Ein ambitioniertes Konzept: Die saarländische Filmzeitschrift „35 Millimeter“ widmet sich bewusst nur den ersten 70 Jahren Kino. Das Heft feiert jetzt seine 50. Ausgabe – wie funktioniert das Ganze?

„Wir sind die Nische in der Nische“, gibt Jörg Mathieu zu. Aber dort fühlen sich einige Leserinnen und Leser sehr wohl – genug Kino-Anhänger jedenfalls, dass das saarländische Magazin mit seinem ambitionierten Konzept nun seine 50. Ausgabe feiern kann: „35 Millimeter“ widmet sich den ersten 70 Jahren klassischer Kinogeschichte, zwischen 1895 und 1965. Um Klassiker geht es ebenso wie um heute Vergessenes und Ausgrabenswertes, man liest Texte über einfarbige Stummfilme oder knallbunte Musicals, Western, Krimis, Science-Fiction. Jedes Genre ist dabei – aber im Jahr 1965 ist eben Schluss.

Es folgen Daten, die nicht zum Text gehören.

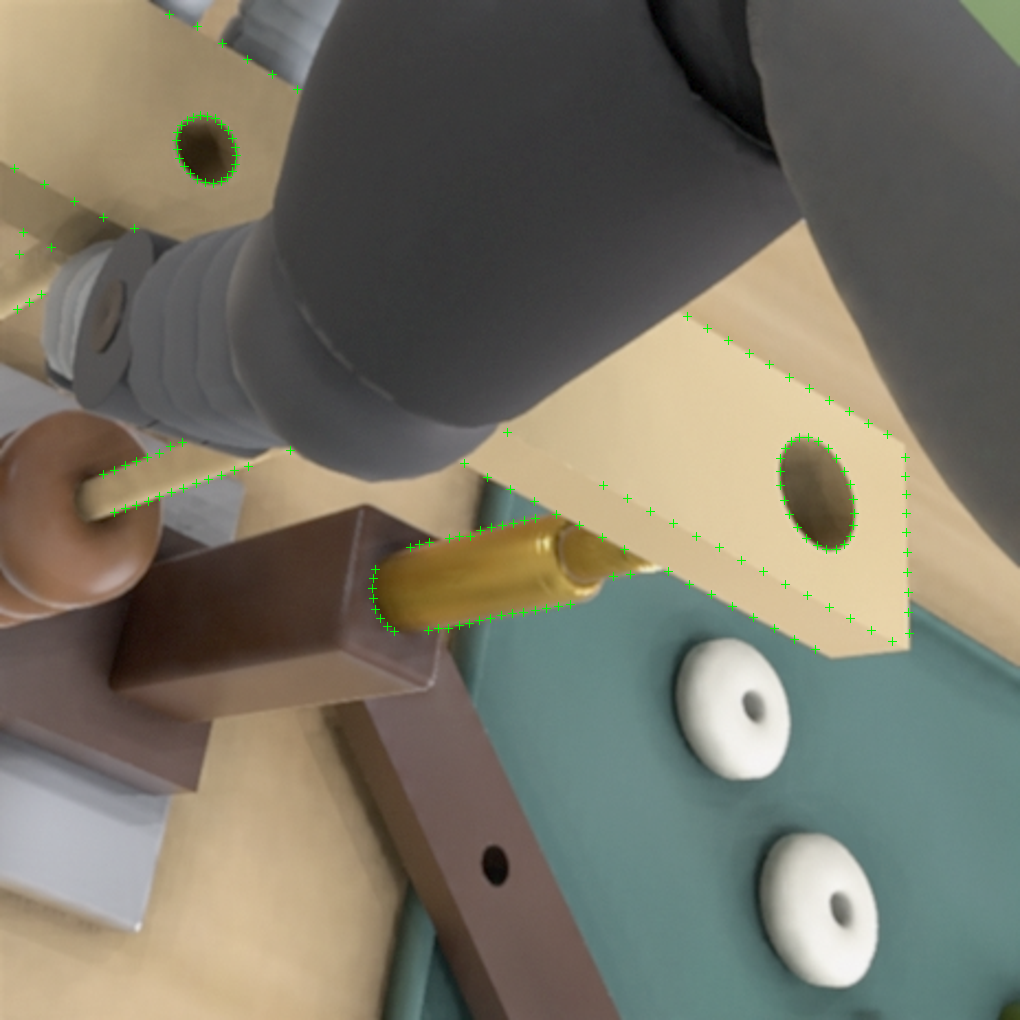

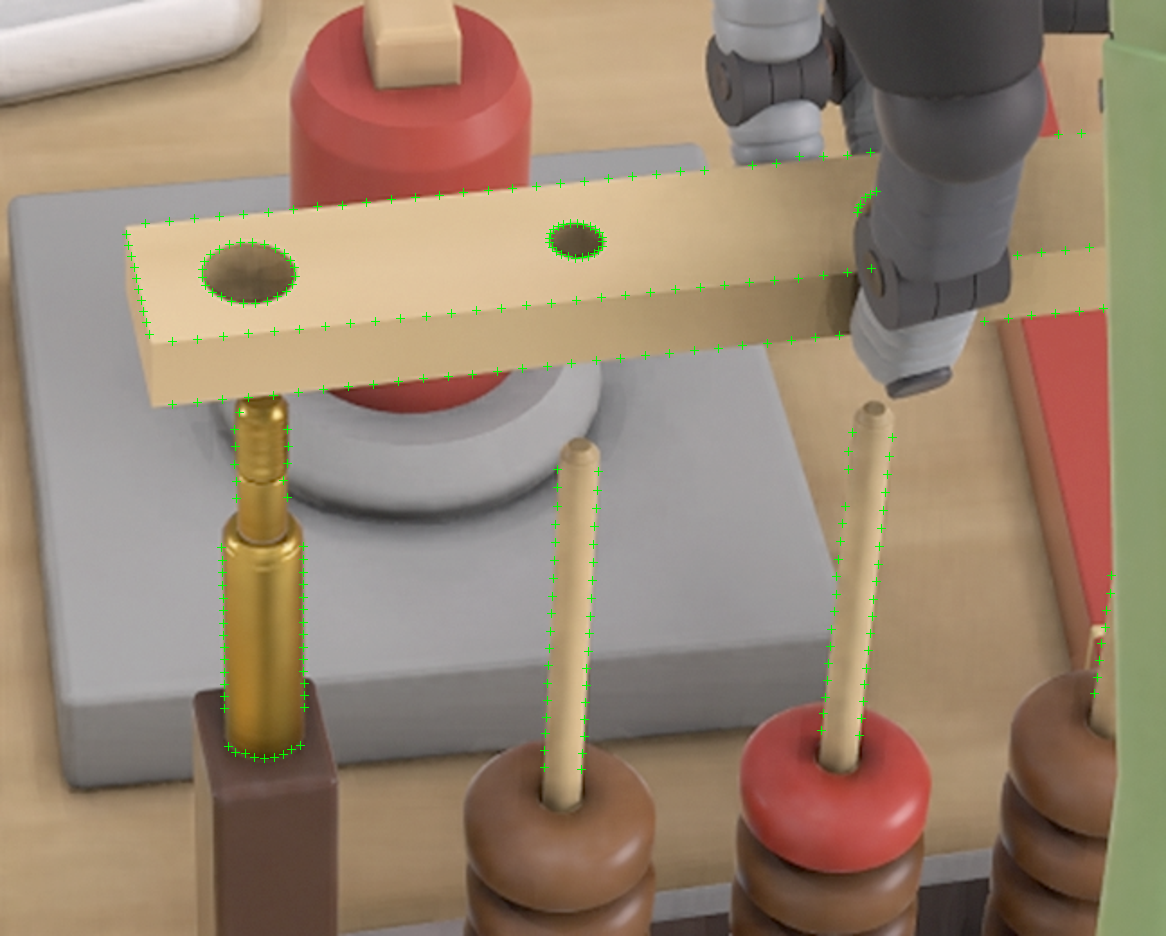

Um das aktuelle Kino kümmert sich übrigens das St. Ingberter Magazin „Deadline“, das gerade seine 100. Ausgabe herausgebracht hat. „Es geht ja nicht um alte Schinken“, sagt Mathieu über das „35 Millimeter“-Magazin, „sondern um das Bewahren von Filmkultur“. Natürlich ist da Nostalgie im Spiel, „aber wir verweigern uns nicht der Moderne“. Vor allem geht es um filmische Entdeckungen oder um neue Sichtweisen, nicht um das Wiederkäuen des filmischen Kanons. Selbst Mathieu, 54, Kenner der klassischen Kino-Ära, gibt zu: „Ich weiß höchstens die Hälfte von dem, was bei uns in einem Heft steht.“

An Geldverdienen ist nicht zu denken

Vor neun Jahren ist die erste Ausgabe erschienen, Mathieu war damals Chefredakteur, Herausgeber und Gestalter zugleich. Das Debüt war ein Testballon, „mit einem noch nicht ganz professionellen Layout“ und mit Texten von Film-Enthusiastinnen und -Enthusiasten, die aus Spaß an der filmischen Freude schreiben, ehrenamtlich. Daran hat sich bis heute nichts geändert. Denn, so abgedroschen es klingen mag, „es geht der Redaktion tatsächlich um die Sache“, sagt Mathieu. Mit einem derart spezialisierten Magazin sei an Geldverdienen nicht zu denken, „noch dazu im Medium Print, das immer weniger wird“. Vor einigen Jahren habe das Heft „auch einen Durchhänger gehabt“, sagt er, es war damals fraglich, ob es sich weiterhin tragen würde. Und das ist die Mindestbedingung. „Sobald man privates Geld reinstecken muss, hat es keinen Sinn mehr. Wir hätten aufgehört.“

 

Die Jubiläumsausgabe.

 

Doch die Lage hat sich stabilisiert, unter anderem durch das Coronavirus, das sonst viel Kultur bedroht und zum Teil zerstört hat. „Wir sind in gewisser Weise Pandemiegewinner – die Menschen waren zu Hause, haben mehr gelesen, unsere Zahlen sind gestiegen.“ Die Auflage des Magazins, das viermal im Jahr erscheint, liegt bei um die 500 Stück, sagt Mathieu, die Zahl der Abos bei 186. Eine Nische eben, klein, aber fein – so zählt etwa Regisseur Dominik Graf („Fabian“, „Die Katze“, „Die geliebten Schwestern“) zu den Abonnenten und bezeichnete das Magazin zum fünften Geburtstag als „eine Art kleines Wunder“, als „schriftliches Filmmuseum“, sogar als „warmen Pool der cineastischen Wollust“. Ähnlich sah es der renommierte Filmwissenschaftler und Autor Hans Helmut Prinzler, der kurz vor seinem Tod Mitte Juni zur 50. Ausgabe per Grußwort gratulierte, das Heft „vorbildlich“ nannte, „einen Traum für einen Filmhistoriker“. Für Mathieu „ein Ritterschlag“.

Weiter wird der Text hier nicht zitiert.